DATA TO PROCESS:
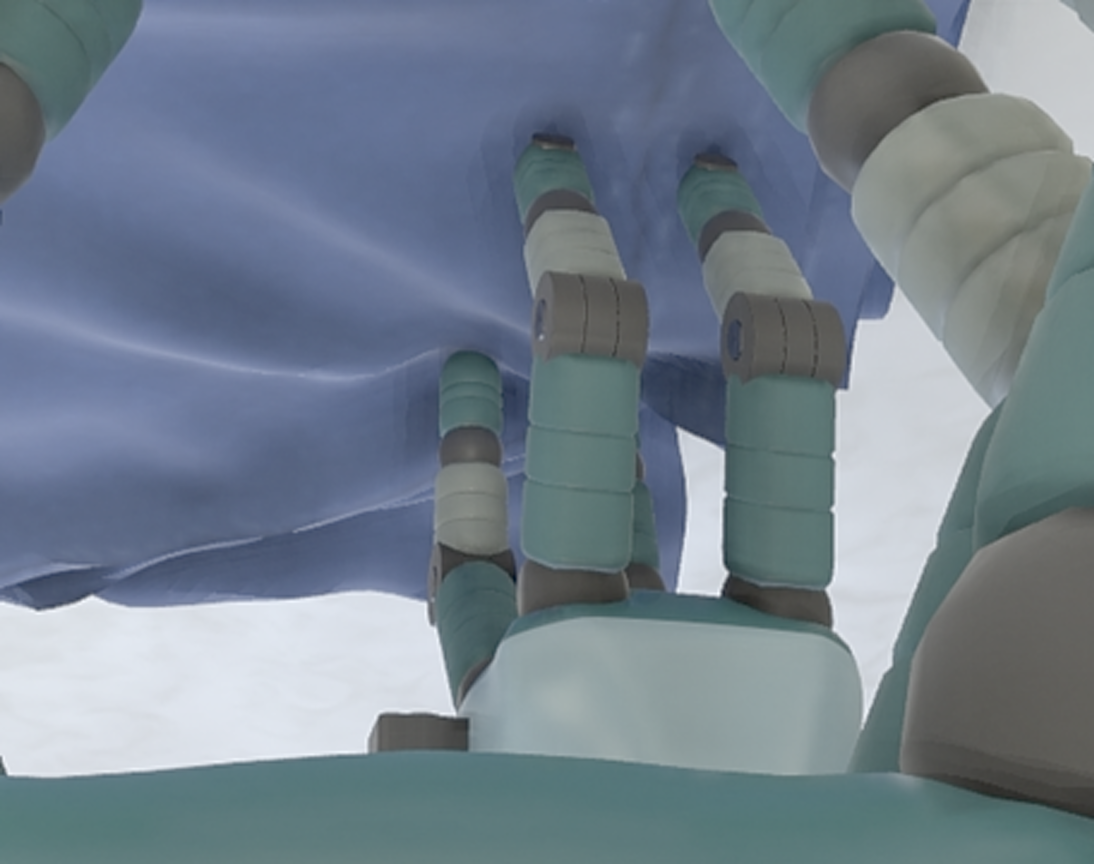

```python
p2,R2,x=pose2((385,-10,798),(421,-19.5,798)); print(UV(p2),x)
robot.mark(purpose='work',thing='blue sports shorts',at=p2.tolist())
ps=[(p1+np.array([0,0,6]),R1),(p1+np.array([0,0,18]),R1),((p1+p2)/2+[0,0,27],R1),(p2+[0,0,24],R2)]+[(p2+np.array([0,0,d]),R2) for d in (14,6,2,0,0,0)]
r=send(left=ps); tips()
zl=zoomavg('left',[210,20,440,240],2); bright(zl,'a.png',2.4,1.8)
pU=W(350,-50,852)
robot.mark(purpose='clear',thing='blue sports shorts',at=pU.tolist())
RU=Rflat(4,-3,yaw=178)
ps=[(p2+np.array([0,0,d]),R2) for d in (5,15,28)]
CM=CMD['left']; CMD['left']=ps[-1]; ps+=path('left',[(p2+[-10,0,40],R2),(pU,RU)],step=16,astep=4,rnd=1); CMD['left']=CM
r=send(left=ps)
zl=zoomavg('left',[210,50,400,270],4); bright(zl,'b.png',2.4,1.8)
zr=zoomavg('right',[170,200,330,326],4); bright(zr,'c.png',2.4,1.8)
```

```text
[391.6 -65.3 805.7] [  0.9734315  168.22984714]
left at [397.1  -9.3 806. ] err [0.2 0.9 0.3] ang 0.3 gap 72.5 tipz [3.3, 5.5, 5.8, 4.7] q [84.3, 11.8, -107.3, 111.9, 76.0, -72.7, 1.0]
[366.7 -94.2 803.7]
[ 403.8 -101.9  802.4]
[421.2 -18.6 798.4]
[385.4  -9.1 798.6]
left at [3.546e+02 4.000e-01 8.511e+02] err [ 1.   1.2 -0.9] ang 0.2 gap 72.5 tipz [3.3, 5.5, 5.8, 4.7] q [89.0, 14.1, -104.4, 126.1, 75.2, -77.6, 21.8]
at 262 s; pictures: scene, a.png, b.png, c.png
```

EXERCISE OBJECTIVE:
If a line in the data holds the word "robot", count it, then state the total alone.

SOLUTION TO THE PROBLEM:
2